By John Campbell
The fall in international oil prices is having a devastating impact on Nigeria’s formal economy. Oil, the property of the Nigerian government, provides more than 60 per cent of government revenue. Further, sales, denominated in U.S. dollars, account for more than 90 per cent of Nigeria’s foreign exchange.
The oil price drop, while made worse by the economic consequences of the Coronavirus (COVID-19) pandemic, began thanks to a price war between Saudi Arabia and Russia. Oil closed at about $60 per barrel in December 2019 but has since fallen. It plunged to about $18 per barrel in April and recovered in May to about $25 per barrel. Even with the recovery, the Nigerian government’s revenue, and its access to U.S. dollars through oil exports, is less than half of what it was at the start of the year.

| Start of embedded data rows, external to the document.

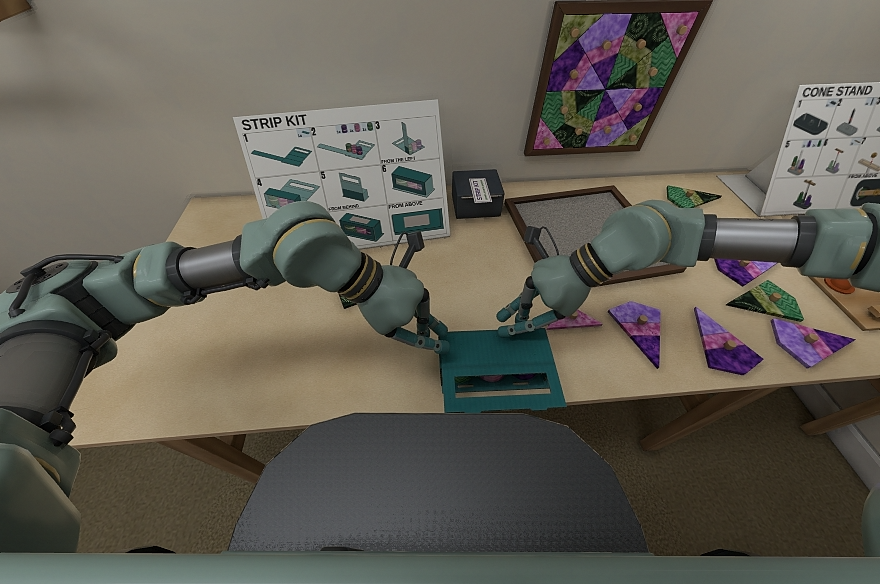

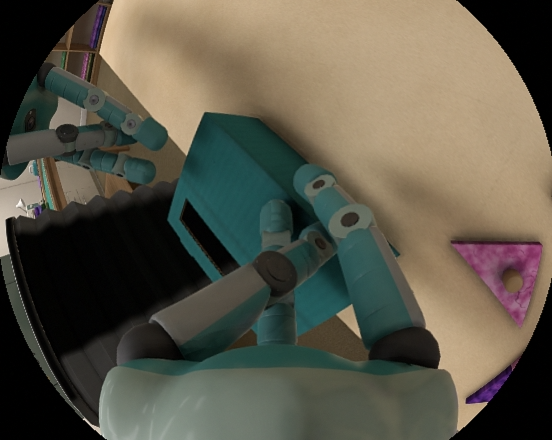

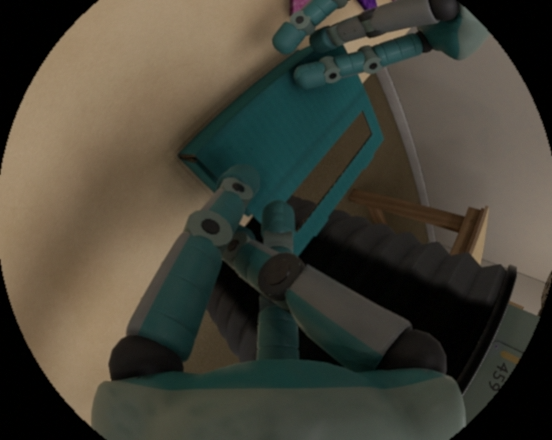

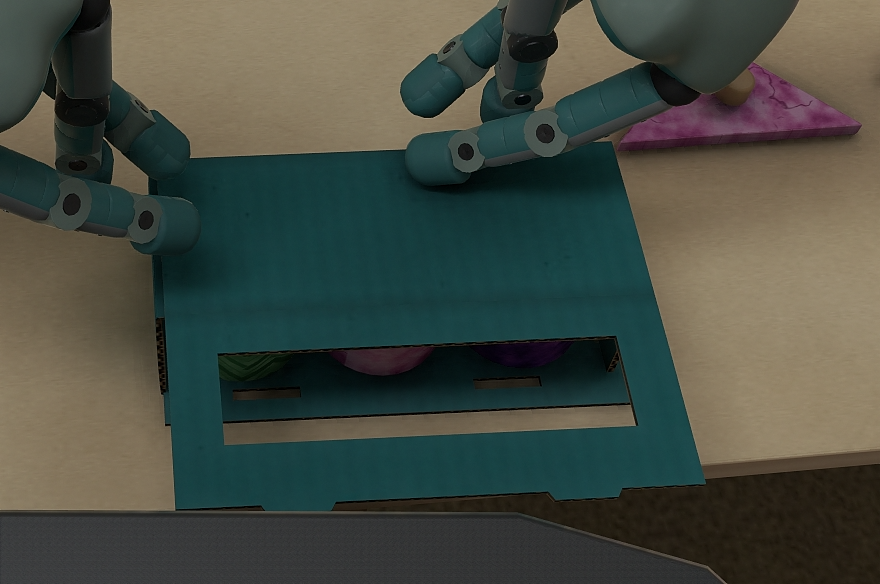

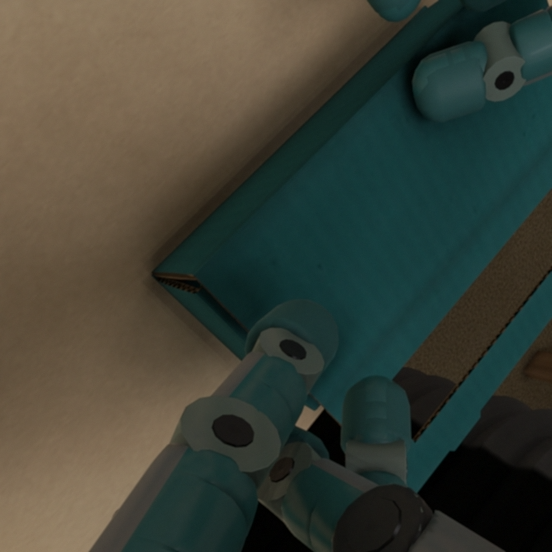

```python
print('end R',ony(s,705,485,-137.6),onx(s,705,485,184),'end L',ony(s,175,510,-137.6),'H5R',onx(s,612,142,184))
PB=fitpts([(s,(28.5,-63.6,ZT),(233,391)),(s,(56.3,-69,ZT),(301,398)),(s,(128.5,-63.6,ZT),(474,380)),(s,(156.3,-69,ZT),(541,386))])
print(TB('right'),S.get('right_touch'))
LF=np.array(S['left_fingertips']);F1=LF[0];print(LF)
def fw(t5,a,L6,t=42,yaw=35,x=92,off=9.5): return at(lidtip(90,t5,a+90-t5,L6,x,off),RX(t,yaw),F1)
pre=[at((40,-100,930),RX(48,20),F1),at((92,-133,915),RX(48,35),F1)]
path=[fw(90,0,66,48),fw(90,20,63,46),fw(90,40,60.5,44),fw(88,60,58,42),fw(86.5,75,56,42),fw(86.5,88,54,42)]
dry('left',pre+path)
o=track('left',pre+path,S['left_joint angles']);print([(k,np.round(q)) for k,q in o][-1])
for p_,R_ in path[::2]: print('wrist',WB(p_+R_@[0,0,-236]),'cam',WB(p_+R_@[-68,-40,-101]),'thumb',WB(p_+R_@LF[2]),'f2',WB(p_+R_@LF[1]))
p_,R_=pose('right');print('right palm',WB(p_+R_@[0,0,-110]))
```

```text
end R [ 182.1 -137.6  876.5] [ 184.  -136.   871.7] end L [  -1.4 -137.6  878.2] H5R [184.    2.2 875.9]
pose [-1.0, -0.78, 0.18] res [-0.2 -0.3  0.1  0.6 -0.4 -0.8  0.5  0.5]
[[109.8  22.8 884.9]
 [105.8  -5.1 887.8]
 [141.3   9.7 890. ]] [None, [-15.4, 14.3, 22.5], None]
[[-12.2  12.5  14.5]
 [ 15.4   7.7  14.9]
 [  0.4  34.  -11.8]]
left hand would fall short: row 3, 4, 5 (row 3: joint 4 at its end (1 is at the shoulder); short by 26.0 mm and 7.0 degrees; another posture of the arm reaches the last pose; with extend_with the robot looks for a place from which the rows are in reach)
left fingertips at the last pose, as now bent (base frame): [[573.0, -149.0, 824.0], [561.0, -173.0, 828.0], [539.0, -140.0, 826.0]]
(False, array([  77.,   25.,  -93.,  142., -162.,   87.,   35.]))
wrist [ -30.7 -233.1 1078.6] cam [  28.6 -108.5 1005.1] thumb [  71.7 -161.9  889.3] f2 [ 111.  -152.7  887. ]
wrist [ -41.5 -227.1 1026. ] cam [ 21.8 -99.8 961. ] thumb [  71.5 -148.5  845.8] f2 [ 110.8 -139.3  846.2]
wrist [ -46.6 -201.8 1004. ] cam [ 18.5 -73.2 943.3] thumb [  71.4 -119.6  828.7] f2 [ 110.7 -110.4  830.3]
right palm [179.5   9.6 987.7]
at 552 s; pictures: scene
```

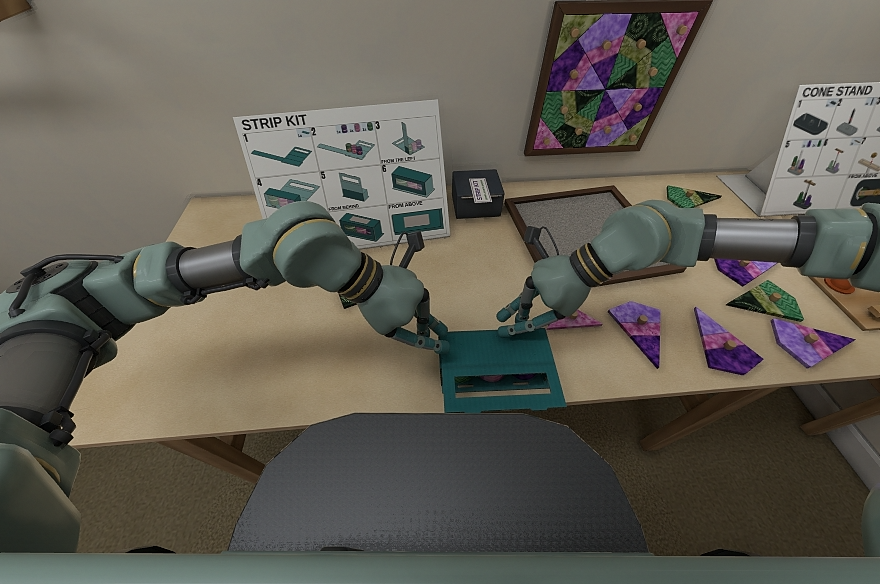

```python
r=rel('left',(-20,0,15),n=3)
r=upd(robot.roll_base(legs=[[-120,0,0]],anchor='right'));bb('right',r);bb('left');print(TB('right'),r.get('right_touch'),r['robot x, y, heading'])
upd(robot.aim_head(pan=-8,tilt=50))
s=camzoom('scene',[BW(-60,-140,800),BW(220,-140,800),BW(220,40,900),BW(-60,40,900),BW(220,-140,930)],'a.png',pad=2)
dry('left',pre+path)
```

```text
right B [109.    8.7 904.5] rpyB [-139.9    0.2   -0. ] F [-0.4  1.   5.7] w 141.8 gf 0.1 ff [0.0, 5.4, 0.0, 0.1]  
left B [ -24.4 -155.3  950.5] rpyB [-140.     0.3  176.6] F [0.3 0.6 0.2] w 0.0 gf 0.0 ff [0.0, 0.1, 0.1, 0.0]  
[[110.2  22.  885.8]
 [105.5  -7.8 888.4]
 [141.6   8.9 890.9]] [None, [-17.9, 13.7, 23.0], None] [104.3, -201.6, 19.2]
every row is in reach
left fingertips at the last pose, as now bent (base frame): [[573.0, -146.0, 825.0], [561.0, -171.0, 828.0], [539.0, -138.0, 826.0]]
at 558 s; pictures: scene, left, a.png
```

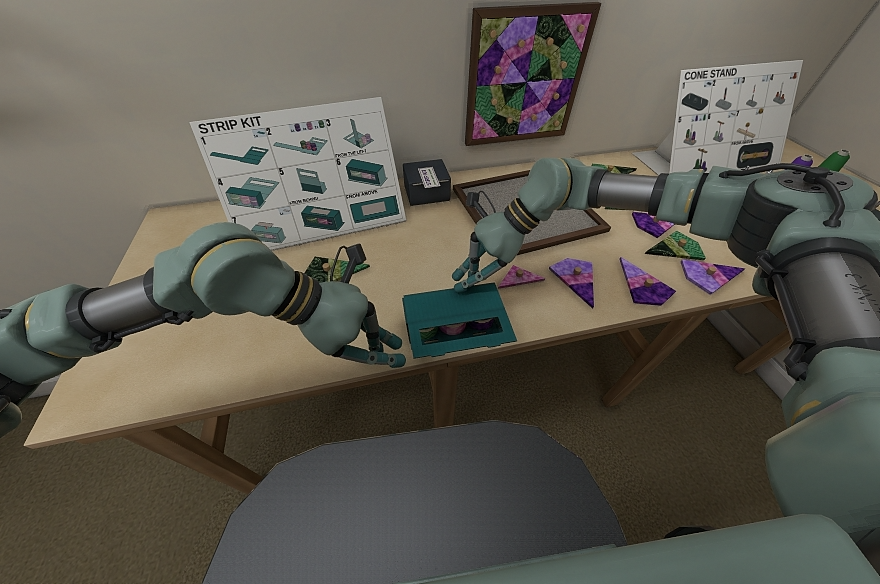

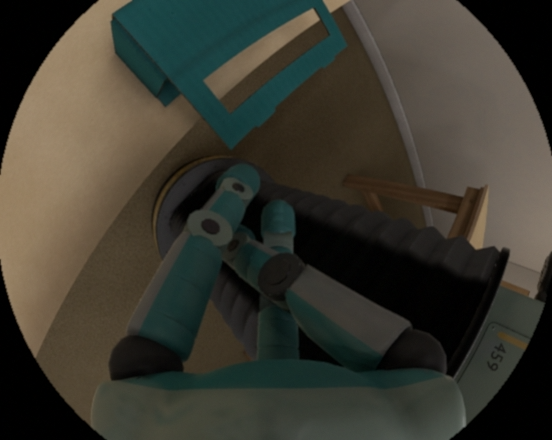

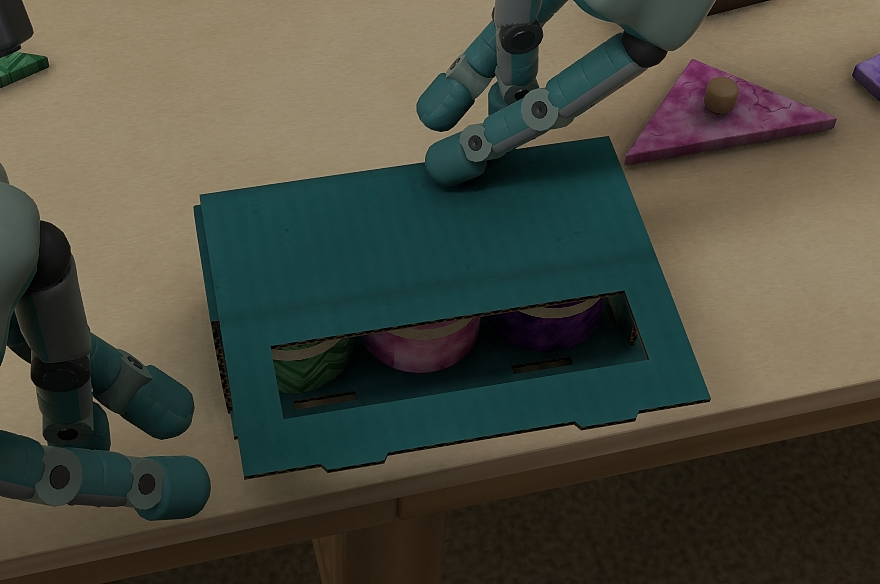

Nigeria’s governor of the Central Bank, Godwin Emefiele, says that foreign exchange (mostly U.S. dollars) must be devoted to “strategic imports.” That would include medical supplies made necessary by the coronavirus. He also says that there will be an “orderly process” by which foreign investors will be able to repatriate their funds. But, for now, they must be “patient.” The Manufacturers Association of Nigeria (MAN) estimates that the backlog of unmet U.S. dollar demand in Nigeria is $1 billion. Without access to dollars, manufacturers cannot import the raw materials or components they need.
Driven in part by the need for dollars, the government devalued the Nigerian currency, the naira, to 360 to the U.S. dollar, down from 306. That, apparently, was not enough. As of May 12, the naira is traded at 445 to the dollar on the street, and the one-year forward trading rate is 514 to the dollar, which means traders expect the exchange rate to fall even further. The Lagos stock exchange index is down about 12 per cent since the start of the year. Because it is denominated in naira, and the naira has been devalued, the loss in value is even greater in terms of international currency.
There are anecdotes (impossible to quantify) that rich Nigerians are getting out of the market and doing what they can to shelter their assets abroad—an old song in times of instability, whether economic or political. The picture is bleak for the formal economy made up of the small middle class and the oligarchs. With its direct and indirect overreliance on oil, this part of the economy is fragile. But it is estimated that 65 per cent of Nigerian GDP is produced by the informal sector.
Further, another rough estimate is that half of the population continues to be rural. Hence, together with the fact that government has little or no role in the lives of most Nigerians, it is likely that most Nigerians are not significantly directly impacted by oil prices, government revenue, stock indices, and foreign exchange shortages; the ongoing breakdown in security in many parts of the country is likely to be of greater concern. Farmers, fishermen, and petty traders will continue to farm, fish, and trade, providing a resilience that outsiders may underestimate. Still, amid the coronavirus pandemic, the ability of the government to provide supplies to medical workers and economic relief to those out of work because of lockdowns may well begin to be felt in the informal sector. Campbell is a former US ambassador to Nigeria.
Culled from Council on Foreign Relations.